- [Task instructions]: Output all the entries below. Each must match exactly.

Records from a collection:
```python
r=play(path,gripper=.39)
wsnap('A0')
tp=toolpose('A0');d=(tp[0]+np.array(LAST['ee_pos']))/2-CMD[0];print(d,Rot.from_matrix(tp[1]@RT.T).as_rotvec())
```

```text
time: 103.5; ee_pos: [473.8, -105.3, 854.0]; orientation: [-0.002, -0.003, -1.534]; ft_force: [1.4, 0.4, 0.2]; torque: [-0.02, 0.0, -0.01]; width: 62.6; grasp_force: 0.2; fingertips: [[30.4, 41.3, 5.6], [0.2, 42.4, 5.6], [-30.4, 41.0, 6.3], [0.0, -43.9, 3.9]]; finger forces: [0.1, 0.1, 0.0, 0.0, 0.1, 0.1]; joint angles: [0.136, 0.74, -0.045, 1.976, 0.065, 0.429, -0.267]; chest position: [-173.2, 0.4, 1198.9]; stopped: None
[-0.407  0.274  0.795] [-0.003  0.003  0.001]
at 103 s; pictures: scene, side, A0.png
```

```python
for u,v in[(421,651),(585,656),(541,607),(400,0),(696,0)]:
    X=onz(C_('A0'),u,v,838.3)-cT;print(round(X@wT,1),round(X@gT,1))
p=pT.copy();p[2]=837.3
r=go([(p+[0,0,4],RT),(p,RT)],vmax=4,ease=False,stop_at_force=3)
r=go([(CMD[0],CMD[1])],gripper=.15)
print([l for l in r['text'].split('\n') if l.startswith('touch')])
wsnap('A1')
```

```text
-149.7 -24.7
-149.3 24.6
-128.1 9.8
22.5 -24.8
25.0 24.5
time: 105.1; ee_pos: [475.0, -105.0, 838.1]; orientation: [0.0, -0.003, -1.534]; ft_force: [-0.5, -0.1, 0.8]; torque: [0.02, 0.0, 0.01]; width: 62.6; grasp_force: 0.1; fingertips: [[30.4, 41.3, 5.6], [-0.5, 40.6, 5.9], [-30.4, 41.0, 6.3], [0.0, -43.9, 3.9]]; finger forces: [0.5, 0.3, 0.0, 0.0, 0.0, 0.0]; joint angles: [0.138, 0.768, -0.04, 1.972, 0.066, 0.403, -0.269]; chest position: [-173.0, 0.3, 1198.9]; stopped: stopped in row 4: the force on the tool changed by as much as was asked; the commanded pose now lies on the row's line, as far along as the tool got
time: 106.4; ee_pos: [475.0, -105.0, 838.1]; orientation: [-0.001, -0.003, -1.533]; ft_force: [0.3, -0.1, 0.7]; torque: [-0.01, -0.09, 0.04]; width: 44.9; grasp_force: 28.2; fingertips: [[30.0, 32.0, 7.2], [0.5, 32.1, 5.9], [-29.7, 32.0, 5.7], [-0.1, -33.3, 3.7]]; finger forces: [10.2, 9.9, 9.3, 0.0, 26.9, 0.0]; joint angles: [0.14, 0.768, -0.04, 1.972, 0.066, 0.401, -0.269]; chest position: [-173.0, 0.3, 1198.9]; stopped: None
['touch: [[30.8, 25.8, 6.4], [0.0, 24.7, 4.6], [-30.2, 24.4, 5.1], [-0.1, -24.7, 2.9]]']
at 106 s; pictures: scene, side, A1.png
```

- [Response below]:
```python
r=play(path,gripper=.39)
wsnap('A0')
tp=toolpose('A0');d=(tp[0]+np.array(LAST['ee_pos']))/2-CMD[0];print(d,Rot.from_matrix(tp[1]@RT.T).as_rotvec())
```

```text
time: 103.5; ee_pos: [473.8, -105.3, 854.0]; orientation: [-0.002, -0.003, -1.534]; ft_force: [1.4, 0.4, 0.2]; torque: [-0.02, 0.0, -0.01]; width: 62.6; grasp_force: 0.2; fingertips: [[30.4, 41.3, 5.6], [0.2, 42.4, 5.6], [-30.4, 41.0, 6.3], [0.0, -43.9, 3.9]]; finger forces: [0.1, 0.1, 0.0, 0.0, 0.1, 0.1]; joint angles: [0.136, 0.74, -0.045, 1.976, 0.065, 0.429, -0.267]; chest position: [-173.2, 0.4, 1198.9]; stopped: None
[-0.407  0.274  0.795] [-0.003  0.003  0.001]
at 103 s; pictures: scene, side, A0.png
```

```python
for u,v in[(421,651),(585,656),(541,607),(400,0),(696,0)]:
    X=onz(C_('A0'),u,v,838.3)-cT;print(round(X@wT,1),round(X@gT,1))
p=pT.copy();p[2]=837.3
r=go([(p+[0,0,4],RT),(p,RT)],vmax=4,ease=False,stop_at_force=3)
r=go([(CMD[0],CMD[1])],gripper=.15)
print([l for l in r['text'].split('\n') if l.startswith('touch')])
wsnap('A1')
```

```text
-149.7 -24.7
-149.3 24.6
-128.1 9.8
22.5 -24.8
25.0 24.5
time: 105.1; ee_pos: [475.0, -105.0, 838.1]; orientation: [0.0, -0.003, -1.534]; ft_force: [-0.5, -0.1, 0.8]; torque: [0.02, 0.0, 0.01]; width: 62.6; grasp_force: 0.1; fingertips: [[30.4, 41.3, 5.6], [-0.5, 40.6, 5.9], [-30.4, 41.0, 6.3], [0.0, -43.9, 3.9]]; finger forces: [0.5, 0.3, 0.0, 0.0, 0.0, 0.0]; joint angles: [0.138, 0.768, -0.04, 1.972, 0.066, 0.403, -0.269]; chest position: [-173.0, 0.3, 1198.9]; stopped: stopped in row 4: the force on the tool changed by as much as was asked; the commanded pose now lies on the row's line, as far along as the tool got
time: 106.4; ee_pos: [475.0, -105.0, 838.1]; orientation: [-0.001, -0.003, -1.533]; ft_force: [0.3, -0.1, 0.7]; torque: [-0.01, -0.09, 0.04]; width: 44.9; grasp_force: 28.2; fingertips: [[30.0, 32.0, 7.2], [0.5, 32.1, 5.9], [-29.7, 32.0, 5.7], [-0.1, -33.3, 3.7]]; finger forces: [10.2, 9.9, 9.3, 0.0, 26.9, 0.0]; joint angles: [0.14, 0.768, -0.04, 1.972, 0.066, 0.401, -0.269]; chest position: [-173.0, 0.3, 1198.9]; stopped: None
['touch: [[30.8, 25.8, 6.4], [0.0, 24.7, 4.6], [-30.2, 24.4, 5.1], [-0.1, -24.7, 2.9]]']
at 106 s; pictures: scene, side, A1.png
```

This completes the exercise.